Insurance sector set for digital revolution: Lemonade CEOReprints
LAS VEGAS — Insurtech companies have already changed the way some insurance products are sold, but “you ain’t seen nothing yet,” said Daniel Schreiber, CEO of Lemonade Insurance Co.
Start-up insurers using digital technology and artificial intelligence are gathering vast amounts of data that will revolutionize the way risks are assessed and priced, he said at the InsureTech Connect conference Wednesday in Las Vegas.
As a result, in 10 years, the insurance buying process will be very different than it is today, Mr. Schreiber said.
“The next insurance leaders will use bots not brokers and AI not actuaries,” he said.
Insurance industry incumbents have in many cases dominated the sector for centuries, but they will have a much harder time going forward, said Mr. Schreiber.
Lemonade, which was established two years ago, offers renters insurance and has a highly digitized underwriting and claims system.
Numerous insurtech companies are already established, but “everything that we’ve seen so far is just the tip of the iceberg,” Mr. Schreiber said.
Using digital technology, insurtech companies can establish operations in the market and incur far lower costs, he said. For example, Lemonade, which has about 250,000 customers and fewer than 100 employees and uses bots to sell coverage, pay many of its claims and manages its back office, Mr. Schreiber said.

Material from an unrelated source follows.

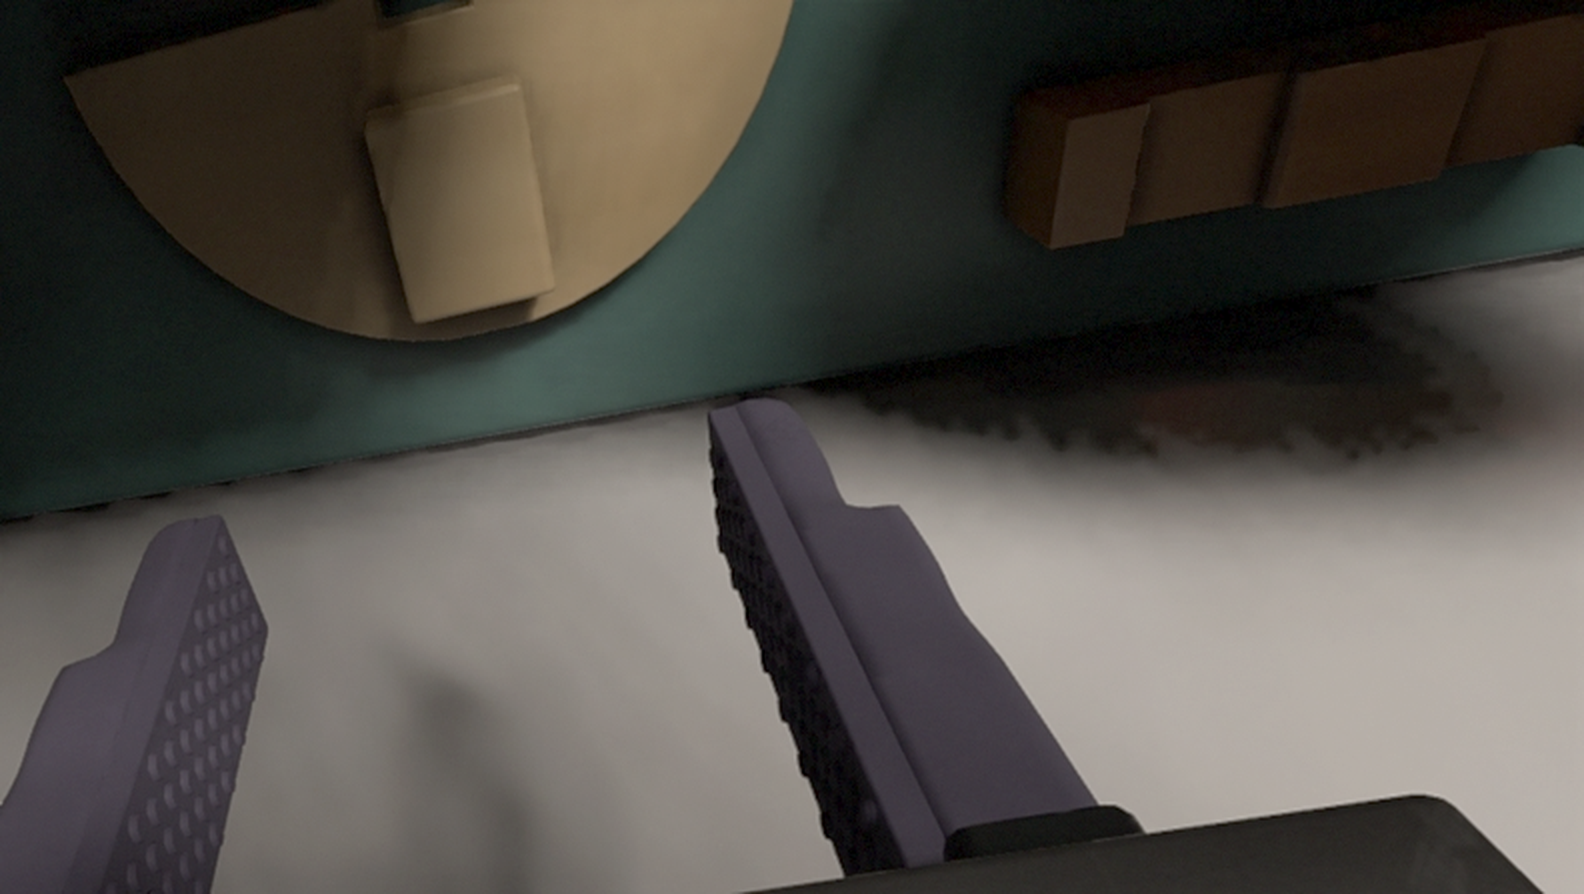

“When you use technology well, you don’t just collapse costs, you delight consumers, because computers will operate in a faster way and give instantaneous responses,” he said.
Going forward, technology will transform insurance even more radically, Mr. Schreiber said.
Insurance is essentially an algorithm, he said. “Insurance is about using statistics to price risk, which is why data, properly collected and used, can transform the core of the product,” he said.
With greater availability of data, obtained through digital interactions with customers, insurers can gather huge amounts of information that is highly predictive and are able to differentiate more accurately between policyholders and price risks more precisely, Mr. Schreiber said.